As explained in Part 2 of this review, if the sensitivity value is too low i.It is occasionally impossible to re-establish capture once it has been lost — leading to potential disaster if the underlying rhythm is inadequate. Thresholds Medtronic 5. Page 56 Medtronic Figure The sensitivity number is increased making the pacemaker less sensitive until the sense indicator stops flashing. The different pacing modes and other variables that can be adjusted are the subject of the second part of this review.
Page 64 Medtronic Figure Temporary transvenous wires are more commonly used to stimulate ventricular depolarisation. Most institutional protocols recommend leaving the pacing generator set at half the pacing threshold, to allow for detection of abnormally small signals, and for the possibility that peri-lead fibrosis over the course of the day will reduce the current transmitted to the pacemaker.
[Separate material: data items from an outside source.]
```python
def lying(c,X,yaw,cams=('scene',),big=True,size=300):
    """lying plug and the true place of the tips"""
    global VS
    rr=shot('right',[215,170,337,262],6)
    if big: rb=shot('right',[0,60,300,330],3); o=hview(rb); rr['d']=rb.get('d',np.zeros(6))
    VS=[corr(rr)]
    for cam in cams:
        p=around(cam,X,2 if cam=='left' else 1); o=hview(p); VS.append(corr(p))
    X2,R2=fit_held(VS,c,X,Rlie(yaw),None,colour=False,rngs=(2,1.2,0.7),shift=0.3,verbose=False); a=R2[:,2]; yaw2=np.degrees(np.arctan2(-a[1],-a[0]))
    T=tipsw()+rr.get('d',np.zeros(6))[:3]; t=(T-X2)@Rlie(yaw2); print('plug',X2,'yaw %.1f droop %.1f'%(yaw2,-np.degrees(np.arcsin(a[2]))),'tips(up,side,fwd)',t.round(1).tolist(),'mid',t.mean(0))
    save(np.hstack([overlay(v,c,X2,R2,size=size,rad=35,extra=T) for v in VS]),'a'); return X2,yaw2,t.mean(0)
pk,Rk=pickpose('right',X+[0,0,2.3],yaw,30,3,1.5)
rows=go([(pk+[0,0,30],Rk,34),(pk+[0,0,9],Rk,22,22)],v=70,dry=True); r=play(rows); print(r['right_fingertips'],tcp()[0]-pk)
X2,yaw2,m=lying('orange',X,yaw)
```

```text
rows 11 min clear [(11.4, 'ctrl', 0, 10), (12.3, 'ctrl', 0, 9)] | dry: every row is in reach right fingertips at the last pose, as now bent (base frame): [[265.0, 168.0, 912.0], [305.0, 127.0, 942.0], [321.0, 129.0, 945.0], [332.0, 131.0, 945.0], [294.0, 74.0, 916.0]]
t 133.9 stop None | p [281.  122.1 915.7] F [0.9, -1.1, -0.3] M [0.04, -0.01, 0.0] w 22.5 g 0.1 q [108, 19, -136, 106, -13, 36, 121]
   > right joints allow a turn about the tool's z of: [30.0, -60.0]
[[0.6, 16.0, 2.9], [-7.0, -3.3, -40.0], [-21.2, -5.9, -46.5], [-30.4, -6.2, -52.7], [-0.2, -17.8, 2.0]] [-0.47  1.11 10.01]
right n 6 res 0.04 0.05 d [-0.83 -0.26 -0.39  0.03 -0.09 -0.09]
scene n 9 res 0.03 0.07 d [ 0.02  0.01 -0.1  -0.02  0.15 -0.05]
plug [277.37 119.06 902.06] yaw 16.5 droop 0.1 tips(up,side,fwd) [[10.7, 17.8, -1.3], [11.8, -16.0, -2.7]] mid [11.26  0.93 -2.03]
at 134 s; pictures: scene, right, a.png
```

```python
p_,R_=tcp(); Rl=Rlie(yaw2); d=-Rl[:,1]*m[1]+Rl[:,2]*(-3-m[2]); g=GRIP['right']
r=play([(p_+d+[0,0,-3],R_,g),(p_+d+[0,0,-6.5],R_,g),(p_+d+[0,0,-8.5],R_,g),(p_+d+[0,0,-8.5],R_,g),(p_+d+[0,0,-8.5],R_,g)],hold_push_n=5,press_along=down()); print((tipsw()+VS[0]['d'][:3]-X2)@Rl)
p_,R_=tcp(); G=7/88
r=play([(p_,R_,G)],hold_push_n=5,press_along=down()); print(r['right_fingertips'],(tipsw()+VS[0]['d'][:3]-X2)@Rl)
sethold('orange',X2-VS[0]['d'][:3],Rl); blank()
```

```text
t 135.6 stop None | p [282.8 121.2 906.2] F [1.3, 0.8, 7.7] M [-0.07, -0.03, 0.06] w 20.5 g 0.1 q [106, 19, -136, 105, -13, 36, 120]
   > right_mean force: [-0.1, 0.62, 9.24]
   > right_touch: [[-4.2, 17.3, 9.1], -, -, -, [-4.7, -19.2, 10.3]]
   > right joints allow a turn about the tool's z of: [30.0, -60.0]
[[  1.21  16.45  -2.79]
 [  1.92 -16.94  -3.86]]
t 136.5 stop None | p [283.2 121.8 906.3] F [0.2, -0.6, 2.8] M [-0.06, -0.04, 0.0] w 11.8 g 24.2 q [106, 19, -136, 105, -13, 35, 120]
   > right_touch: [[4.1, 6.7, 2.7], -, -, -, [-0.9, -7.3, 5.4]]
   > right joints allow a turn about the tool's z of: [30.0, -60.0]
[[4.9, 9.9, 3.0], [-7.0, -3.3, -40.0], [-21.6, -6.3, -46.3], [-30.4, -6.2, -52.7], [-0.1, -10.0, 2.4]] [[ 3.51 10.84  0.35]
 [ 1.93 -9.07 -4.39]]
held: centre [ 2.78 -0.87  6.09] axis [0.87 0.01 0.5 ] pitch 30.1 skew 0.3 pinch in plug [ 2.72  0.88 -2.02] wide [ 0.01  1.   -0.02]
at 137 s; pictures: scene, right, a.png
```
Loss of ventricular capture ms 5. Connect the temporary pacemaker to the patient lead system.
The threshold adjustment depends on the type of event that precedes the adjustment. This is much more helpful than attempts at analysing the moving screen image. This creates the potential for microshock-induced arrhythmia, particularly ventricular fibrillation. If full pacing is again required, it can be commenced with the confidence that the pacing threshold will not have become too excessive. High dose systemic steroids are sometimes given to patients whose permanent pacemaker wires exhibit rapidly increased thresholds in the first few days.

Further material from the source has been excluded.